Статьи

22 октября 2003

Spin doctors fight for election profits

Maria Danilova, The Moscow Times

Special to The Moscow Times Political consultants say they expect to make fat profits on the upcoming State Duma elections as they scramble for a share of parties´ and candidates´ campaign funds.

But while the funds up for grabs may be greater, competition between agencies is likely to be fiercer too.

The country´s leading spin-doctor agencies are devoting most of their staff and resources to the 450-seat elections, saying they anticipate that candidates will spend well over the legal campaign-fund limit.

Alexei Sitnikov, president of political consultant Image Contact, has estimated that the main political parties would spend around $50 million each to win seats in the Duma, far in excess of the 250 million rubles ($8.35 million) allowed for parties´ federal list campaigns under election laws.

He said that up to $400 million would probably be spent campaigning for the 225 single-mandate seats, citing a "$2 per voter" benchmark formula.

Image Contact says it has 70 percent of its staff working with single-mandate candidates, regional and federal campaigns, and other political campaigning.

According to Sitnikov, some clients had already started hiring consultants as early as this spring, while others are still negotiating.

The firm says it avoids discussing politics directly in client negotiations. "We are an absolutely independent and apolitical structure," Sitnikov said.

"We decide on our clients not based on their political affiliation, but based on their personalities -- we´re psychologists." He added that Image Contact works with all parties except those on the extreme right and extreme left.

After working out a candidate´s campaign strategy, based on an analysis of his or her strengths and weaknesses, the next stage involves so-called "political technologies," promoting the candidate and working to win the election.

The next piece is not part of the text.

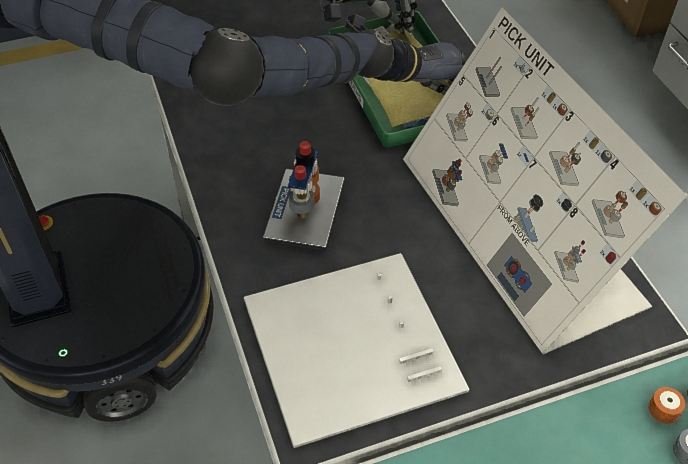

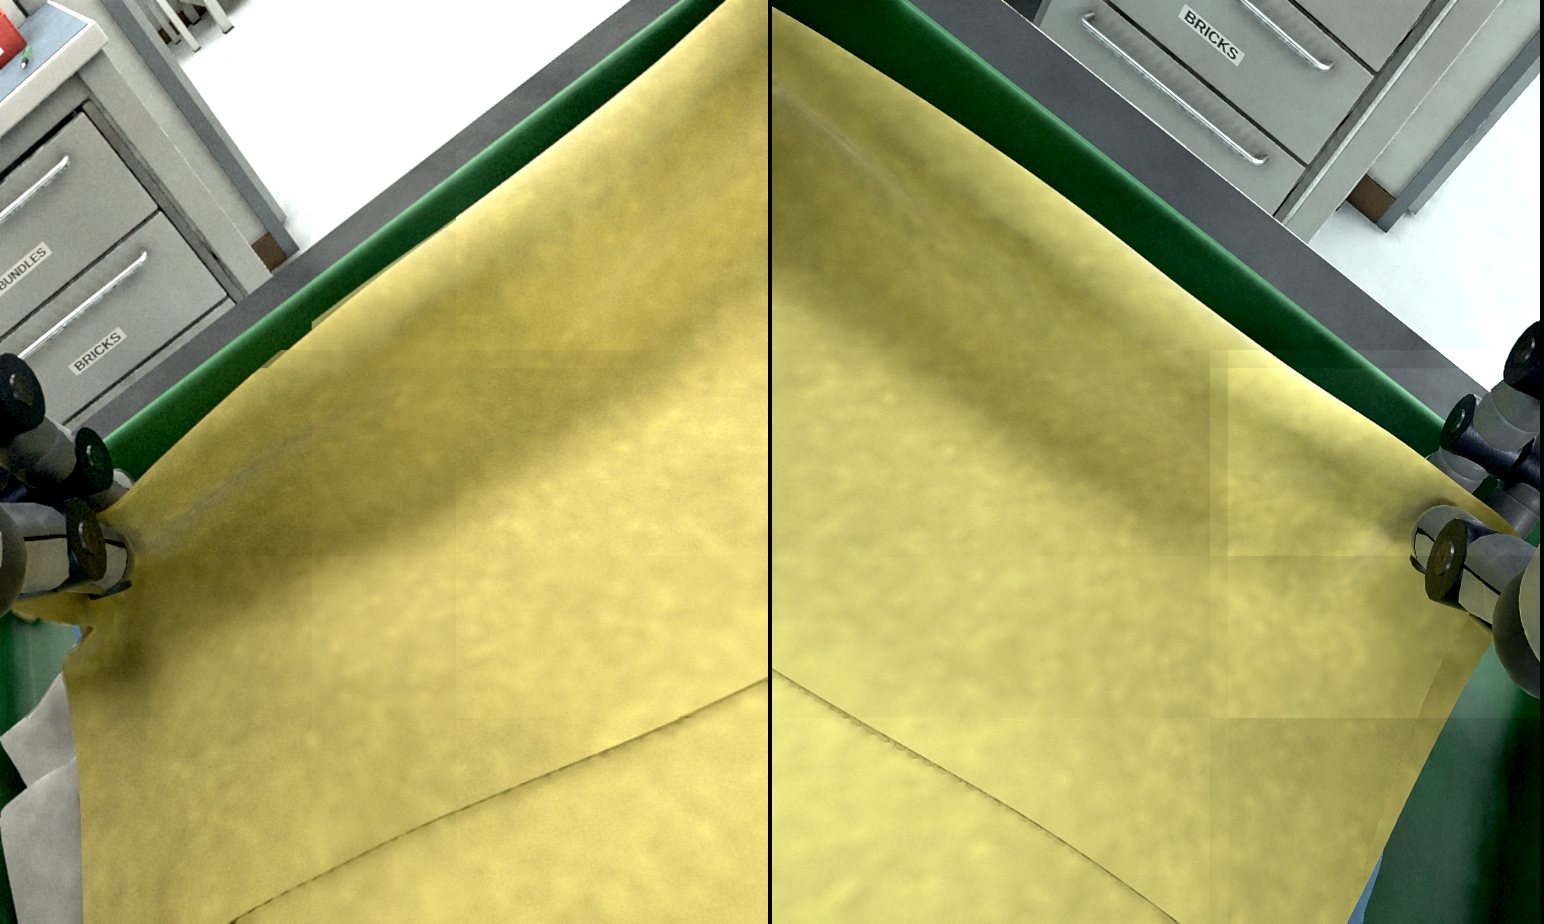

Although political PR has often been criticized for the use of dirty tricks to discredit competitors, Sitnikov said political consulting was a "highly intellectual activity" and only a lack of professionalism would lead a consultant to resort to "black PR."

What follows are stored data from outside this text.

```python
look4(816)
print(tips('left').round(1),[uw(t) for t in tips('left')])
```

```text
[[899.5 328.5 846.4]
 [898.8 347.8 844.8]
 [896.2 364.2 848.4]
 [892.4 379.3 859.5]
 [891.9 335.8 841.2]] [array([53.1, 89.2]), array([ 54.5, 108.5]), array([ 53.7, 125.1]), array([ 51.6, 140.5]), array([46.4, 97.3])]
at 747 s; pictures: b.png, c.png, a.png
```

"Before we send our team to work on a specific project, we tell them not to use doubtful methods, not to use them first. But then of course, if their candidate is hit below the waist by his opponent, then they have to defend him," Sitnikov said.

Sitnikov declined to make any forecast of the election outcome. "First of all, I don´t know whether and to what extent the falsification factor will play a role in this election, as was the case in the 1996 presidential race and in several gubernatorial elections," he said. He said results would depend greatly on whether candidates were barred from standing by the courts for violating election laws.

"Finally, the outcome will depend on whether the oligarchs will risk investing in these elections, after what happened to Khodorkovsky," he said.

Yekaterina Yegorova, the co-chairwoman of Nikkolo M, one of Moscow´s leading political consulting firms, predicts its annual turnover will rise up to fourfold this year. The firm says it is working for over 80 single-mandate candidates and one centrist party bloc.

"Our people are living on planes, traveling around the country," she said from the company´s office on Petrovka Ulitsa.

Yegorova said that that competition would be fiercer between political consultants than during the election campaign of four years ago, as new players compete for Duma seats -- such as Sergei Glazyev´s Homeland party and Rebirth of Russia/Party of Life, the bloc led by Gennady Seleznyev and Sergei Mironov.

"The motive of capturing votes is stronger than the motive of holding on to what you already have," said Yegorova.

Yegorova predicted that the Communist Party, United Russia and the Liberal Democratic Party would be elected to the Duma, with second-tier support going to the People´s Party, Rebirth of Russia/Party of Life, Yabloko and SPS.

She added that either Yabloko or SPS would have difficulty passing the 5 percent barrier necessary to enter parliament, depending on the spread of votes among liberal parties.

Igor Bunin, director of the Center for Political Technologies, said he expects his agency´s revenues to double thanks to the elections.

He said it was difficult to put a figure on parties´ nationwide campaign spending, since "few political consulting firms get exclusive contracts to work with a political party from A to Z."

But he said a single-mandate political campaign could cost around $250,000 "for a promising candidate," rising to anywhere up to $500,000 "for a mediocre one," figures also above the legally-permitted spending limit of 6 million rubles per single-mandate candidate.

As for which parties his agency would work with, Bunin said the situation had changed over the last couple of elections.

"There used to be a very distinct line dividing the good from the bad, the former being all liberal parties and the latter all the rest," he explained in his office in Moscow´s Kitai-Gorod area. "But now the electorate has diversified, the ideologies have mixed and we can work with liberal as well as centrist parties," Bunin said.

Bunin expects centrist parties to win around 54 percent of Duma seats, leftist parties 30 percent, the LDPR around 6 percent, and Yabloko and SPS a combined 10 percent.

But Nikolai Petrov, a political analyst at the Carnegie Moscow Center, said that while consultants will overall likely earn more this year, per company revenues may not be significantly higher than in previous election years.

"This is not a pioneer market anymore, like 1995," he said. "There is fierce competition among political consultants these days."